To advertise an even simpler example is to compare a parabolic dish antenna to a Cassegrain reflector telescope. They use the same process of concentrating electromotive energy albeit light or RF.
A little different view of antennas, with the statements below in the "more true than not", since there are almost always exceptions and special cases.
1. A passing radio wave will generate a voltage in an electrical conductor.
2. You can change the size and shape and number of conductors and position to increase the voltage available from some particular distant transmitting antenna.
3. The changes are designed to get you a higher signal voltage at the receiver input, but also, in many cases, a higher signal to noise ratio.
4. Antennas can take many forms, including fractal shapes, loops, straight lines, cones, and flat squares, all designed to improve the signal for some specific set of conditions. Multiple separate conductors can be designed to work together as if they were a single larger antenna producing more signal voltage.
5. The reason why people don't just use a tiny and convenient receiving antenna and amplify the voltage to the level needed is that amplifiers introduce distortion, limitations of noise from various causes, and the size and expense of really good amplifiers.
6. It is often more cost effective to improve an antenna for a particular purpose than to improve other parts of the whole system.

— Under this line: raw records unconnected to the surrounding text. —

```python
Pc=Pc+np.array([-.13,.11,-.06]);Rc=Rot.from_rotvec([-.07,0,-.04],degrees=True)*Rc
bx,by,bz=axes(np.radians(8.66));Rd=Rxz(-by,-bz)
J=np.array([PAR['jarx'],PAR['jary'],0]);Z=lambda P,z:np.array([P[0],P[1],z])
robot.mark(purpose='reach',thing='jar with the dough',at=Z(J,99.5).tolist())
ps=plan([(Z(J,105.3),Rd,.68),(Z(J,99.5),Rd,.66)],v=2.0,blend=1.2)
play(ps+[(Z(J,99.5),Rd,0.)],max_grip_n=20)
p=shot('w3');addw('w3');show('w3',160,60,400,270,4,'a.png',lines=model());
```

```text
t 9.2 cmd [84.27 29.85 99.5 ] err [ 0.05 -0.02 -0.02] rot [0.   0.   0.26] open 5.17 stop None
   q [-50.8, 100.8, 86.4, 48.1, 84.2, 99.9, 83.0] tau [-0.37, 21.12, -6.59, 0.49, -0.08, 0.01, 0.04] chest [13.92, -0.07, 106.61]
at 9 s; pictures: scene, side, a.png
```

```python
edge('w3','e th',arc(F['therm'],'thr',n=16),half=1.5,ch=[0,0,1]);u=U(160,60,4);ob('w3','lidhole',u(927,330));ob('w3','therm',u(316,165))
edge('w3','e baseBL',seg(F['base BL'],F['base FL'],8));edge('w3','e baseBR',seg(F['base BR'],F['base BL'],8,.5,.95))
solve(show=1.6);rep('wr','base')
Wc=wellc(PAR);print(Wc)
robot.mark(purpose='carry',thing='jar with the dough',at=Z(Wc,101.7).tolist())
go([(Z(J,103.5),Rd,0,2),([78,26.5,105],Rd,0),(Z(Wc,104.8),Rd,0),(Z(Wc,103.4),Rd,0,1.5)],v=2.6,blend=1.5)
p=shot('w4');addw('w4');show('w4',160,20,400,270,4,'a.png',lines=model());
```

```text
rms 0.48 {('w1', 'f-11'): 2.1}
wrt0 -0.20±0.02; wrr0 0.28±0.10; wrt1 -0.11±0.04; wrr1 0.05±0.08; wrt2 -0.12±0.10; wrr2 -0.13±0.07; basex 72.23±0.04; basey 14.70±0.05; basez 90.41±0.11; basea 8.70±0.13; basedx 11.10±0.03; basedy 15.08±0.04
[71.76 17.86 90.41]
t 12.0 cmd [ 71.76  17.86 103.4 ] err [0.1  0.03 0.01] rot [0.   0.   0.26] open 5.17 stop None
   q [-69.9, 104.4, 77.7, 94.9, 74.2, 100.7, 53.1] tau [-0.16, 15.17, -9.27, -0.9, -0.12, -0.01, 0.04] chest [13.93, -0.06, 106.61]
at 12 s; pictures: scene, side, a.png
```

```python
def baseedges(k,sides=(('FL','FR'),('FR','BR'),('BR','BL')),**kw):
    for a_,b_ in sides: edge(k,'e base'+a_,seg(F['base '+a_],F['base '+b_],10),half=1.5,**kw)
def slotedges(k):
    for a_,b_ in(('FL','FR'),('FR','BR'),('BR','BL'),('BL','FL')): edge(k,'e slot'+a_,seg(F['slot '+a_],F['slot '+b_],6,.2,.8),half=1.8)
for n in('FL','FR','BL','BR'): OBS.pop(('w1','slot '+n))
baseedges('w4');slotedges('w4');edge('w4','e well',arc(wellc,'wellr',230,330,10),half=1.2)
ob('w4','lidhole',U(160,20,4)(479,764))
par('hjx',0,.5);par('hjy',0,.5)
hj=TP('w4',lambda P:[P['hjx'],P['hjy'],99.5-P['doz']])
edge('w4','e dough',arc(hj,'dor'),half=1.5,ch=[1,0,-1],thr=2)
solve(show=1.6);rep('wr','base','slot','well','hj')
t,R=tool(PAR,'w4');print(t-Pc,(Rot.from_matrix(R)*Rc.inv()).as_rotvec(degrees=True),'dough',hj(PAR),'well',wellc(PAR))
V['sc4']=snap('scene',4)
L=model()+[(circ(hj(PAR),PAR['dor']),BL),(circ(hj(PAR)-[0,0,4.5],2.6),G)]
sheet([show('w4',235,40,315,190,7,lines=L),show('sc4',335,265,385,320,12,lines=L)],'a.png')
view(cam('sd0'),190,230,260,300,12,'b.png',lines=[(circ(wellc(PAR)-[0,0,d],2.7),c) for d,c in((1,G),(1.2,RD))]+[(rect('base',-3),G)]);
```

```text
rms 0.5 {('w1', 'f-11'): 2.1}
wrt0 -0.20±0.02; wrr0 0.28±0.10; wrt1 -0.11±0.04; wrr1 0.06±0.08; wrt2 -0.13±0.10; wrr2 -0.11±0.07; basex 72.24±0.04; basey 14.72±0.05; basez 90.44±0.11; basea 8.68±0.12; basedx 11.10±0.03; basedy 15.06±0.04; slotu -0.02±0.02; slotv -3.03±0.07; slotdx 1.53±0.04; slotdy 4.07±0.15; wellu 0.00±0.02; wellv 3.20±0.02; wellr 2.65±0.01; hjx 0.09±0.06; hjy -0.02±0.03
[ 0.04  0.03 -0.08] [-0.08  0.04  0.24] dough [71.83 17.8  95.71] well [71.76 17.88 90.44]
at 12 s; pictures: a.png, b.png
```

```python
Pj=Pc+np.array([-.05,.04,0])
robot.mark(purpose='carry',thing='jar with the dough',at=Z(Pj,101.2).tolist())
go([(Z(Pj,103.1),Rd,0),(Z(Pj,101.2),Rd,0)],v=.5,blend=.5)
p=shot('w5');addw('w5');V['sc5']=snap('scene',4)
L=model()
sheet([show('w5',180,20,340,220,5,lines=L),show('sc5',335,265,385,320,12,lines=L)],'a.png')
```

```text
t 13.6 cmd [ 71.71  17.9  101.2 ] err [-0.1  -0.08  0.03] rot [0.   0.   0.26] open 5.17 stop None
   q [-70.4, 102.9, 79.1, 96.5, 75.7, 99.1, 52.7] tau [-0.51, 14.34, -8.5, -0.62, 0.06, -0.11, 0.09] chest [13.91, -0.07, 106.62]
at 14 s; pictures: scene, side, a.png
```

I will take a stab at it with my favorite analogy. Its unfortunate that we have to resort to analogies, but the actual physics behind antenna reception and transmission require all kinds of math that is beyond most people's (including me!) background.
Imagine a still lake. The water in the lake represents the "medium" through which RF waves pass. (In reality, no such medium has been found to exist, but it's important for our analogy.)
Imagine an antenn as a paddle poking up through the surface of the lake. When the paddle vibrates back and forth, it creates waves in the surface of the lake, which propagate out from the antenna.
Imagine a second antenna somewhere else in the lake. When the first antenna starts vibrating, making waves, those waves eventually hit the second antenna, which causes it to start vibrating too. This is an analogy for transmission and reception of RF signals. The antenna transmits electromagnetic energy, which propagates through space until it impinges upon another antenna, where it induces current ("vibrations") in the antenna.
Antenna gain can be roughly correlated to the size of the two paddles. A bigger paddle will set up bigger waves on transmission. Additionally, a bigger paddle will be vibrated more upon reception due to its larger surface area.
In reality, antenna gain is not just a question of the "size" of the "paddle." A higher-gain antenna doesn't just put out or receive more energy. It shapes or focuses the signal. There is a principle called the law of antenna reciprocity that states, more or less, that the exact same things that cause an antenna to focus its signal on transmission also cause it to focus the signal on reception.
If you really want details, I recommend the book, "RF Engineering for Wireless Networks," by Daniel M. Dobkin.
The paddles and water provide good visualization for teaching.
Especially considering that some scientists are once again proposing that there may be an ether medium for electromagnetic waves. No kidding.
So, gain on a receiving antenna basically means the antenna can "hear" more in a certain direction, as opposed to being able to receive a signal equally at all points of a sphere around the antenna?
Gain on a receiving antenna shapes it's coverage pattern to cover more a certain direction?